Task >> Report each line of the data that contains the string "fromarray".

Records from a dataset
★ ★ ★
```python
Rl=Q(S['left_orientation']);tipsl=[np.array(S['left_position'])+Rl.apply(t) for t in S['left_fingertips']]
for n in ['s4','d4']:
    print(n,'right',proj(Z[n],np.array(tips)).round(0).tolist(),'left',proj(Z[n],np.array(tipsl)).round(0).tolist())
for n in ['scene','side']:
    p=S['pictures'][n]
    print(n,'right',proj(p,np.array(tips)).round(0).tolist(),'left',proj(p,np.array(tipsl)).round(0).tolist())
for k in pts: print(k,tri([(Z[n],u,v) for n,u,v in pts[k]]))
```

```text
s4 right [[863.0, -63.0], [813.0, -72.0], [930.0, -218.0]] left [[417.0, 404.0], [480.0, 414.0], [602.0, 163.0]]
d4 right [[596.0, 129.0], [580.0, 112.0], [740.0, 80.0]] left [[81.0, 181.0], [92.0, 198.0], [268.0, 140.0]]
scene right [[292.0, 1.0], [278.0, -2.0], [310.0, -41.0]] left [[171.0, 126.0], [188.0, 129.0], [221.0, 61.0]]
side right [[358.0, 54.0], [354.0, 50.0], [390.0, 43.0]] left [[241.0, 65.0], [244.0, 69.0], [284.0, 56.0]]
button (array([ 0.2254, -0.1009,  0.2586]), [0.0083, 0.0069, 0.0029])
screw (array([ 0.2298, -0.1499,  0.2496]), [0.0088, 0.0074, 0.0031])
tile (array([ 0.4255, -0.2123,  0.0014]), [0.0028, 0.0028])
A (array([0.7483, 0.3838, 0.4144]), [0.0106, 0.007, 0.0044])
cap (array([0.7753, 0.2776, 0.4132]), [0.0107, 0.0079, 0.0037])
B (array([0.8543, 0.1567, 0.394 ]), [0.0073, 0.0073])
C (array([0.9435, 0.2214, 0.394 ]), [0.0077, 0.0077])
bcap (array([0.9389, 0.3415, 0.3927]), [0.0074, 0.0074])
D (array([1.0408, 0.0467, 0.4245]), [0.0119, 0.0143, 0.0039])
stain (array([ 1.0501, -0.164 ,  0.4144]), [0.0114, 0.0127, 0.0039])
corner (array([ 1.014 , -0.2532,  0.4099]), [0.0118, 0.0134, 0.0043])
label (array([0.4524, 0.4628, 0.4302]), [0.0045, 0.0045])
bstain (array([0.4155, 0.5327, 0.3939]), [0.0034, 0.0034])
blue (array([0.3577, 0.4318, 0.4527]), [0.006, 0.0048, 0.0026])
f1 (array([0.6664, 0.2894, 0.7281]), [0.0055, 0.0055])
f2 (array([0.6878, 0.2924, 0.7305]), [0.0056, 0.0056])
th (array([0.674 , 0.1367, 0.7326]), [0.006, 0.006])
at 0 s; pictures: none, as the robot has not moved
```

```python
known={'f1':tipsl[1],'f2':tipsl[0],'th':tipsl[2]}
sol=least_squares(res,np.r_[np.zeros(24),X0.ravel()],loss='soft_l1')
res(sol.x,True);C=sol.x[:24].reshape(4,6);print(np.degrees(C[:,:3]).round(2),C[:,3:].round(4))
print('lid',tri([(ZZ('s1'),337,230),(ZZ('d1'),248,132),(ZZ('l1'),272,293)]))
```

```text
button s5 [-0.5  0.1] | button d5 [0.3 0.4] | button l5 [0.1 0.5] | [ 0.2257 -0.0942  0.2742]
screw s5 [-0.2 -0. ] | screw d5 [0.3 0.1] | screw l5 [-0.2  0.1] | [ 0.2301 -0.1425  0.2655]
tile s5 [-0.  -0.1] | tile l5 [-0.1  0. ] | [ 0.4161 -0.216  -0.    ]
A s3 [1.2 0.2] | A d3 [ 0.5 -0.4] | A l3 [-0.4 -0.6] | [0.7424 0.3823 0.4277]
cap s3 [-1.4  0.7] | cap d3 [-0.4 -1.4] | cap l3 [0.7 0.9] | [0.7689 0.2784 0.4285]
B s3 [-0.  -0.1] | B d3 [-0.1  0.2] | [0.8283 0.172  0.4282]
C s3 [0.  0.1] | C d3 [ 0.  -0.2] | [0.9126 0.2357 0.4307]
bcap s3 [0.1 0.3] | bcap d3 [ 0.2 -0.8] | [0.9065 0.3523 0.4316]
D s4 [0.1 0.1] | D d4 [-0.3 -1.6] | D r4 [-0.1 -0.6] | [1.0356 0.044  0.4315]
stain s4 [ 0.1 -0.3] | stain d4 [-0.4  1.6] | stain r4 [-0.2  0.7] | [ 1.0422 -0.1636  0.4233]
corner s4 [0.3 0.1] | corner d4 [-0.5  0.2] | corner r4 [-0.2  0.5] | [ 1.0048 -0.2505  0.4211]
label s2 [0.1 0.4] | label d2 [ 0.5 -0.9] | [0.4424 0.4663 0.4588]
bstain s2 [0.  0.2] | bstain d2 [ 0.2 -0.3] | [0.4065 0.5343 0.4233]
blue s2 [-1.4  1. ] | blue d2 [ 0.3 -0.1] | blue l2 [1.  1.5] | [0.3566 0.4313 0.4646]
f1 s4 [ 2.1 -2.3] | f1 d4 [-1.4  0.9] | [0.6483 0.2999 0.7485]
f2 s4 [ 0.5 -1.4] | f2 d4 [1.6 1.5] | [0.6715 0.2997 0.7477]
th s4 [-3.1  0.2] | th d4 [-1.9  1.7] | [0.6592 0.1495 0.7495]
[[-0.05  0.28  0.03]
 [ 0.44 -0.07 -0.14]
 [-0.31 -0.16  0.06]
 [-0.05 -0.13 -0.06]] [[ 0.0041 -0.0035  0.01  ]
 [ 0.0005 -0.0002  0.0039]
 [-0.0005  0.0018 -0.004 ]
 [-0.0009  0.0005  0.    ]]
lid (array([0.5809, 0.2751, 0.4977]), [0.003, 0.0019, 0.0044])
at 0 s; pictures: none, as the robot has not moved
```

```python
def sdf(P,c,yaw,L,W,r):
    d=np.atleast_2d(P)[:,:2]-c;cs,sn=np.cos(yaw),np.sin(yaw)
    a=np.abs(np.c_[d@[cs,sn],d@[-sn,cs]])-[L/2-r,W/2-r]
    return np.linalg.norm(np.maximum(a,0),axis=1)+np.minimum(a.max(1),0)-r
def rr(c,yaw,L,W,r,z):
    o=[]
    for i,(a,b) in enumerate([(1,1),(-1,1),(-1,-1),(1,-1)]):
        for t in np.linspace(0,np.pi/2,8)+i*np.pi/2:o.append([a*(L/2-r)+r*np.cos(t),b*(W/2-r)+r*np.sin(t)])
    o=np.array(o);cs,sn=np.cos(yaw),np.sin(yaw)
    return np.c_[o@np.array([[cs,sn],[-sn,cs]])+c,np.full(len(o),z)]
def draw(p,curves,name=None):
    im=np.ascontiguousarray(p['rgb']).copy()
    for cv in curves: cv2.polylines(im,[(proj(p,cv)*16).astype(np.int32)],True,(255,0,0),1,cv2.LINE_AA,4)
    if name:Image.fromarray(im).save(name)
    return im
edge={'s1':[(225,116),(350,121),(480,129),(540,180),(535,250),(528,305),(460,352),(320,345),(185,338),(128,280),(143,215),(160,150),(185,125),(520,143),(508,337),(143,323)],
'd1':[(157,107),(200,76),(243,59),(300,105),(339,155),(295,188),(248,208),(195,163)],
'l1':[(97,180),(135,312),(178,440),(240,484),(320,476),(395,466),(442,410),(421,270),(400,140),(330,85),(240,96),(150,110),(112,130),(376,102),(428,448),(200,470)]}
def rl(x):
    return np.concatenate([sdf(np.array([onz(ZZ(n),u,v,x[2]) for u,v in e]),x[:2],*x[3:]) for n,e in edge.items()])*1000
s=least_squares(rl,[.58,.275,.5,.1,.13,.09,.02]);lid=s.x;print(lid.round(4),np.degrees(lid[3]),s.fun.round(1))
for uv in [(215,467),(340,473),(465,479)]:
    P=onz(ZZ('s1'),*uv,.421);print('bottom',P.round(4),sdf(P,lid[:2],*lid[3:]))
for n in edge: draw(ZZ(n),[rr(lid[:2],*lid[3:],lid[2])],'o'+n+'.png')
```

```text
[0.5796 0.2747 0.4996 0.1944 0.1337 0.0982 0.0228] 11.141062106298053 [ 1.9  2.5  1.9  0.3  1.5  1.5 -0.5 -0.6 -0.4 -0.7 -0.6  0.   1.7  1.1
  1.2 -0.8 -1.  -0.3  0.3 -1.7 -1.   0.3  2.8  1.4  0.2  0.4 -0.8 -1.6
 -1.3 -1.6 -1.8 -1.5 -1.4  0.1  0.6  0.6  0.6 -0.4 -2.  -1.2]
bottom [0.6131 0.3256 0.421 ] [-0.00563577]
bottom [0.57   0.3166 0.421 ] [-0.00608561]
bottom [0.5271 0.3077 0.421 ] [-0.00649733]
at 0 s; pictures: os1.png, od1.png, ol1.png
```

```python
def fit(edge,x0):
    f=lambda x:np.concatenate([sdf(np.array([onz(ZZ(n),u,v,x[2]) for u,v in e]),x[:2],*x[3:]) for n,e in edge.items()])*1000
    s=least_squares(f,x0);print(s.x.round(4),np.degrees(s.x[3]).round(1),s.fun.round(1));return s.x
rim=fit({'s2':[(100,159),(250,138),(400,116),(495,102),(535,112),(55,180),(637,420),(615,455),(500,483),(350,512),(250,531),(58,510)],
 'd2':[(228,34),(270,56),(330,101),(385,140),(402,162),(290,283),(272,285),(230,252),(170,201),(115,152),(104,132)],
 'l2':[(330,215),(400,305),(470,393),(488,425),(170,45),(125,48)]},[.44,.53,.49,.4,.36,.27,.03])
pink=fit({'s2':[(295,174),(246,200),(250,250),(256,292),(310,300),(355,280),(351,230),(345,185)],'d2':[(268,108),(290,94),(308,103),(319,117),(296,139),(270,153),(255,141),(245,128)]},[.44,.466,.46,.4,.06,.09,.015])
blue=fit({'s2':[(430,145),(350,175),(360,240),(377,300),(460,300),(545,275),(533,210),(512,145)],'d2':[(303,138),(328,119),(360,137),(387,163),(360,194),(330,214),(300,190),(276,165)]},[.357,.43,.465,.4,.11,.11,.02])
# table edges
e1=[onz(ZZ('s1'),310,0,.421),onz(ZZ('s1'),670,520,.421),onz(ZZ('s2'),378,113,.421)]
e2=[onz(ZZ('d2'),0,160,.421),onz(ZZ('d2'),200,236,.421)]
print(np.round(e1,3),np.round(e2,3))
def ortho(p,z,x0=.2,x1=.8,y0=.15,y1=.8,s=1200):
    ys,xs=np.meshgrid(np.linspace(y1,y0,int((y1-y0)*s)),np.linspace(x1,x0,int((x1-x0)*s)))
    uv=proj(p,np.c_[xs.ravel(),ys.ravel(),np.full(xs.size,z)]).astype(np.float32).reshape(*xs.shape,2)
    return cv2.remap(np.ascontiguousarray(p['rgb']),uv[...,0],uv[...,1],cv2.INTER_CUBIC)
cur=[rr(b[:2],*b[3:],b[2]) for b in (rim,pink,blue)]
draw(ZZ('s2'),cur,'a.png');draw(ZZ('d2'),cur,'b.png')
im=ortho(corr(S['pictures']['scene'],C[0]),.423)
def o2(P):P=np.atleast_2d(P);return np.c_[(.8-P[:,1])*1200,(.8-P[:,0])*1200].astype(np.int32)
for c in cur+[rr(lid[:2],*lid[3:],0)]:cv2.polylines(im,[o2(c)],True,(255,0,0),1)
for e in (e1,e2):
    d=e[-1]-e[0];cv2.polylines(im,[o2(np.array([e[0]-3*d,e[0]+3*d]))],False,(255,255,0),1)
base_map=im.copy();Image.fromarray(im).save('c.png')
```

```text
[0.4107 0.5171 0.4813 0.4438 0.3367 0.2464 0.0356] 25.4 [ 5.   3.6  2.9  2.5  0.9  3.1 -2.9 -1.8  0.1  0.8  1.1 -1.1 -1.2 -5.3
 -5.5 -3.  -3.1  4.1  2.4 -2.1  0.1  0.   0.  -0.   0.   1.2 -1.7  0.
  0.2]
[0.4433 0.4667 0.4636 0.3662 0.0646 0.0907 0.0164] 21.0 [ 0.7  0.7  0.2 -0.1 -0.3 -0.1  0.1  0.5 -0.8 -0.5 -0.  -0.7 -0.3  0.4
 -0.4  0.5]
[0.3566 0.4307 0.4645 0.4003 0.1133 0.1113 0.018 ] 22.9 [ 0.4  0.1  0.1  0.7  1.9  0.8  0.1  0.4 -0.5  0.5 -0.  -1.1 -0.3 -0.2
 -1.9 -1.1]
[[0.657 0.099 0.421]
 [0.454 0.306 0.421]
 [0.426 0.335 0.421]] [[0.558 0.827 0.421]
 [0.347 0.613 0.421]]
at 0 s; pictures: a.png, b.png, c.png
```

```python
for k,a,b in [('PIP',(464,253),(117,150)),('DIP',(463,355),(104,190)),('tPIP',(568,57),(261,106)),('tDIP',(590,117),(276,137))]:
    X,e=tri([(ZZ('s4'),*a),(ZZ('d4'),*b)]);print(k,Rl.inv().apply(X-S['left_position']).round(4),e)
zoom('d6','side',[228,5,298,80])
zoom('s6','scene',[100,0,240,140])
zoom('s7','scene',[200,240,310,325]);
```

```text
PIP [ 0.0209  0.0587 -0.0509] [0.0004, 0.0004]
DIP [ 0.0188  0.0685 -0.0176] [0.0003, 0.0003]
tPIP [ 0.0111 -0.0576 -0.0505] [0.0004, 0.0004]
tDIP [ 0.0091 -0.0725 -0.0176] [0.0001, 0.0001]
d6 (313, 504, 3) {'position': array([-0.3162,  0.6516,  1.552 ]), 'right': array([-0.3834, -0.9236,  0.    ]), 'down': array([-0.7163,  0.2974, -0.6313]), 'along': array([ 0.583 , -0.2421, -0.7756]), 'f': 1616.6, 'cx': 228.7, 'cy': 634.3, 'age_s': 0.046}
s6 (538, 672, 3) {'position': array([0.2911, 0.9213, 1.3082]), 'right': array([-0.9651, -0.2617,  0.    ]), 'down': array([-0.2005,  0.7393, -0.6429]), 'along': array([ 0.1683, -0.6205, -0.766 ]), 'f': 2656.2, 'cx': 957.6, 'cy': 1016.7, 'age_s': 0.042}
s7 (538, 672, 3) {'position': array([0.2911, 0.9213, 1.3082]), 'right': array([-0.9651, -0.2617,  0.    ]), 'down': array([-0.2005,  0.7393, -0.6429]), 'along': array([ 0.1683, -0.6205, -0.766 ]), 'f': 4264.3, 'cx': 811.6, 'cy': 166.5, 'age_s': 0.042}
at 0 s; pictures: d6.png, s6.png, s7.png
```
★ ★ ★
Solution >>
    if name:Image.fromarray(im).save(name)
base_map=im.copy();Image.fromarray(im).save('c.png')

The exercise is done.